Abstract

ABSTRACTThe paper considers the cultural exploitation of bears, especially white ones, from the late sixteenth century to the present, both in drama and literary fiction and in the bear pits, theatres, circuses, zoos, and natural habitats in which real biological bears have found themselves mythologized and marketed.

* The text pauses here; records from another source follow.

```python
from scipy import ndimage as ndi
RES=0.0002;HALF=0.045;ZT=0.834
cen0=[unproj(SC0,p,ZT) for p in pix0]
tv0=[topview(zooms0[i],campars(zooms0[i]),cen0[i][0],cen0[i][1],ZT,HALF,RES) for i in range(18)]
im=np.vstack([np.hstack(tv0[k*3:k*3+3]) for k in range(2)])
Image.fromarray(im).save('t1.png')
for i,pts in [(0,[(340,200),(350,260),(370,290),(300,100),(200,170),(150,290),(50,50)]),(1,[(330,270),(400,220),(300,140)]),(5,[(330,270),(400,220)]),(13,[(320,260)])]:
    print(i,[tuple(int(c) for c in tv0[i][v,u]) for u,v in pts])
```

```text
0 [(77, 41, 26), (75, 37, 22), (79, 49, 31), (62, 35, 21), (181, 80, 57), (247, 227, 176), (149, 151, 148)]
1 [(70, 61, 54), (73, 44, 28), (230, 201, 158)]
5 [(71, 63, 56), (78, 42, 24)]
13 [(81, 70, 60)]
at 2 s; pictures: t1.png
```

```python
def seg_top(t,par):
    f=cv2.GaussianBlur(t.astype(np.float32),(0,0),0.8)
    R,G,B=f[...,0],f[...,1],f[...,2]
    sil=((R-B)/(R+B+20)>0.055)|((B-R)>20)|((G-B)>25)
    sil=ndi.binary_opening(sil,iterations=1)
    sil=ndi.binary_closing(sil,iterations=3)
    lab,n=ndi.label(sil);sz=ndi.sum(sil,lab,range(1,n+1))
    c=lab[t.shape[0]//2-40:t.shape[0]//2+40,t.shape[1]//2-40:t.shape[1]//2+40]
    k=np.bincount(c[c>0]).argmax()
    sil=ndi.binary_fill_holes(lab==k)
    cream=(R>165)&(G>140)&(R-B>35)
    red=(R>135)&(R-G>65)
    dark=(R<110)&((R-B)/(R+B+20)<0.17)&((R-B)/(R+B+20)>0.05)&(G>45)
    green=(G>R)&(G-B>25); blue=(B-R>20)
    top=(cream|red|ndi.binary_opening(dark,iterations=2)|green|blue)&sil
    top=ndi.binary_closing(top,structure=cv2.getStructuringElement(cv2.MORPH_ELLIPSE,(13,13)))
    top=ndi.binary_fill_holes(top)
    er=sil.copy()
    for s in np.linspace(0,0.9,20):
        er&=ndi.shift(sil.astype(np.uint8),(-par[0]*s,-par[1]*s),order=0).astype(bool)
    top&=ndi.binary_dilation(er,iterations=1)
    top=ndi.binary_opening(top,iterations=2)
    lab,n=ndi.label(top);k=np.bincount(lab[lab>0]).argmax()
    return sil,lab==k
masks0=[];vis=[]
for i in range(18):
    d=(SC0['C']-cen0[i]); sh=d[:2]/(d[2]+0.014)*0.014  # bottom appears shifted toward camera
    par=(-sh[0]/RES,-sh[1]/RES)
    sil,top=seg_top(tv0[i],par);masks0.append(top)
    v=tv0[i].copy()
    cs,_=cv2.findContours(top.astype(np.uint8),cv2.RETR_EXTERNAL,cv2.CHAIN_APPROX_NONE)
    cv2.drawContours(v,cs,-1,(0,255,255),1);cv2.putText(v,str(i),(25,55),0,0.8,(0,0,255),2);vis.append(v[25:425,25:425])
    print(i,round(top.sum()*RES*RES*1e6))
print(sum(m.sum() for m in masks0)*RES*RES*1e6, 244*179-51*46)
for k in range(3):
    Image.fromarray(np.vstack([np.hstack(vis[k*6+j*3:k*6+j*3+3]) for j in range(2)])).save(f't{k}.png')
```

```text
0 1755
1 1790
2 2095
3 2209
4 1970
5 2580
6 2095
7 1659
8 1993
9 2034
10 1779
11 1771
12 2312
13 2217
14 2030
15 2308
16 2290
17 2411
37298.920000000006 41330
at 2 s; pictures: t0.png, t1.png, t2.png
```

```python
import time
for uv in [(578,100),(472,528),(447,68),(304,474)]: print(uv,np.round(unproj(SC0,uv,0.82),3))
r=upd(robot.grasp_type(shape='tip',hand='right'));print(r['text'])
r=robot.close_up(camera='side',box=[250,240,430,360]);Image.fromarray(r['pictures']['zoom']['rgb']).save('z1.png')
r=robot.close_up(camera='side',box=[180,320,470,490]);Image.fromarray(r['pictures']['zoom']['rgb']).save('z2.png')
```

Beginning and ending with Bryndís Snæbjörnsdóttir and Mark Wilson’s art project nanoq: flat out and bluesome (2006), the argument explores the use and abuse of fictive and real white bears in the changing contexts of Elizabethan and Jacobean politics and performance history, eighteenth and nineteenth century colonialism, and present day anxieties about habitat degradation and global warming, and also in the light of the perennial and “almost inescapable anthropomorphism” which, as Snæbjörnsdóttir and Wilson point out, causes us to see the bear as “a potent symbol” rather than a creature with its own life experience and autonomy. In addition to nanoq: flat out and bluesome, which attempts to break its audience out of that mind-set by confronting them with the mortal remains and individual histories of 34 taxidermic bears, the paper discusses George Peele’s The Old Wives Tale (c. 1594), the anonymous 1590s play Mucedorus, Ben Jonson’s masque Oberon, the Fairy Prince (1611), Laurence Sterne’s Tristram Shandy (1760), Robert Bage’s Jacobin novel Hermsprong (1796), James Hogg’s novella The Surpassing Adventures of Allan Gordon (1834), Philip Pullman’s Northern Lights (1995), Yoko Tawada’s Memoirs of a Polar Bear (2016), and Martin Rowe’s The Polar Bear in the Zoo (2013).